馬上から紅葉丸が非難の声を上げる。うんうん、自分も走って行きたいのだ。

「ほら、おいで。」

抱き抱えて馬から降ろすと途端に二人の後を追って駆け出した。

「転ぶなよ。」

降りる前と大差ない速度で紅葉丸がちょこちょこ走っていく。でも、残された五人はメロメロだからきっとこれでいいのだろう。
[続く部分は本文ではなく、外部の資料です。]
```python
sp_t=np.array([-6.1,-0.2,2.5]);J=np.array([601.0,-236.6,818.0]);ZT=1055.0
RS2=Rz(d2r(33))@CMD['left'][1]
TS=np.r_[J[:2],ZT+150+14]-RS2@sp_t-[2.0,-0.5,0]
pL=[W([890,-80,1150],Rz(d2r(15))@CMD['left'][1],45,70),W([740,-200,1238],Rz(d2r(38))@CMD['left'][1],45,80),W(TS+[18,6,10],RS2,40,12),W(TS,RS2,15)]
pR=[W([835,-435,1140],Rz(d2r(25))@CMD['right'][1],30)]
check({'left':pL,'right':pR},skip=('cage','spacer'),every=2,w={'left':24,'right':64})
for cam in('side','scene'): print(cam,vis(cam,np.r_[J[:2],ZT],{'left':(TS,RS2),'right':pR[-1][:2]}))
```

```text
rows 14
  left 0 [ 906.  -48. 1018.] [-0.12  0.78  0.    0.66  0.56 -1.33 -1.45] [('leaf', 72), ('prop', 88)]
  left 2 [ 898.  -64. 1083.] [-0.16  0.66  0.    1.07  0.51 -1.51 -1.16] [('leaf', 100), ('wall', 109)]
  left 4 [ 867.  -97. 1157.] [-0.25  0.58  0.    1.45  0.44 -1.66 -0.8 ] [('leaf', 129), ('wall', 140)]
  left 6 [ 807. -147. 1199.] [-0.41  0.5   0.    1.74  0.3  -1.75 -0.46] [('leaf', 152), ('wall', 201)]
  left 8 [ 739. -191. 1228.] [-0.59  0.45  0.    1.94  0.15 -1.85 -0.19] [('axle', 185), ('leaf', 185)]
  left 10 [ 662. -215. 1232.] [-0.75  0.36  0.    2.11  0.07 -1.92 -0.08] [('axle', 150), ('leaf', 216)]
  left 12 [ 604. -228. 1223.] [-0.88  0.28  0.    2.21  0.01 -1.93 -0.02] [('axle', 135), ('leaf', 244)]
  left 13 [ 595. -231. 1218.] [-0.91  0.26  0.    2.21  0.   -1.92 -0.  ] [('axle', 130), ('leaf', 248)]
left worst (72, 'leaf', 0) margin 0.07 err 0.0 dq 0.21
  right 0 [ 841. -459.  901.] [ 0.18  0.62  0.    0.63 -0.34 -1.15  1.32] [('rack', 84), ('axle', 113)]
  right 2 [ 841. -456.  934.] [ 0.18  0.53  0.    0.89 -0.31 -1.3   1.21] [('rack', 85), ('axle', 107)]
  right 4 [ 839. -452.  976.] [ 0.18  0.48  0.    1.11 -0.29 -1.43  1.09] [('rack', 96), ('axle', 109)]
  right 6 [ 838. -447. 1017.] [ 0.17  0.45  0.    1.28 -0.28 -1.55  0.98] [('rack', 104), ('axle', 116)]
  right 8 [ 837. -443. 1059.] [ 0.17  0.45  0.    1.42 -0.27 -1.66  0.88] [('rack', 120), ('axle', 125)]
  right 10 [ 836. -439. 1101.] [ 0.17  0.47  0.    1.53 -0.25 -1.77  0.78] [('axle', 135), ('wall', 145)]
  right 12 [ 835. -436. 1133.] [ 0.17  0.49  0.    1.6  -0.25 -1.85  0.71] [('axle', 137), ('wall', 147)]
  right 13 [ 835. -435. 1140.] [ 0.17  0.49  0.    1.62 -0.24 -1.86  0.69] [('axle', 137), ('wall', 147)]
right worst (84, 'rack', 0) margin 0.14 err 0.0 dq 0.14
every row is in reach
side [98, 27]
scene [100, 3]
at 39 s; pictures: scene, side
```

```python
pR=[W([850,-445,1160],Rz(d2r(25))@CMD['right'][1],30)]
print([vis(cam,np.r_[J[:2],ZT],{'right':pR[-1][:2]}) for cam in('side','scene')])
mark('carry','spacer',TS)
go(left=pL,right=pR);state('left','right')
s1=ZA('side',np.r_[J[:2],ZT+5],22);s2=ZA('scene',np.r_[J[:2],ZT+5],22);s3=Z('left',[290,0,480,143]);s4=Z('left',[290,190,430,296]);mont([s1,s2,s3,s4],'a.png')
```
 滝壺から舞い上がる水煙で辺りに爽やかな空気が漂っている。

「これは、なんとも美しい。それに暑さを忘れる様ですね。」

「これは見事な物ですな。若様、最後に良いものを見せて頂きましたぞ。」

大人達も満足気だ。

「母上、あちこちに紅葉の木が見えまする。秋も紅葉で美しいやもしれませんな。また皆で参りましょう。」

「そうですね、それはとても美しいでしょうね。」

等と言っていたら子供三人の方は大変な事になっている。早くも二人は着物を脱いで滝壺に突入した。真似をして紅葉丸も水に足を入れた。

「こら、紅葉丸待て!!」

大慌てで駆け寄る。

「もみじまるも…」

半べそで言われるともう強く出られない悲しい性…

「わかったわかった。しかし、一人で入ってはいかん。滝壺はとても深いのだ。良いか?」

「…はい。」

「良し、良い子だ。でも、最初に筌を仕掛けないか?」

頭を撫でてやりながらそう提案する。

「する!!」

途端に顔が明るく輝く。

「よしよし、では、どこが良いか見て回ろう。おい、二人共!!魚がいないか水の中を見てくれ。」

二人にもそう伝える。

「若、うじゃうじゃいるぞ!?」

明日は竿を持って来よう。そう決めた。この日、紅葉丸は水に顔を浸けて目を開けることが出来るようになり、水の中の魚を楽しげにずっと眺めていた。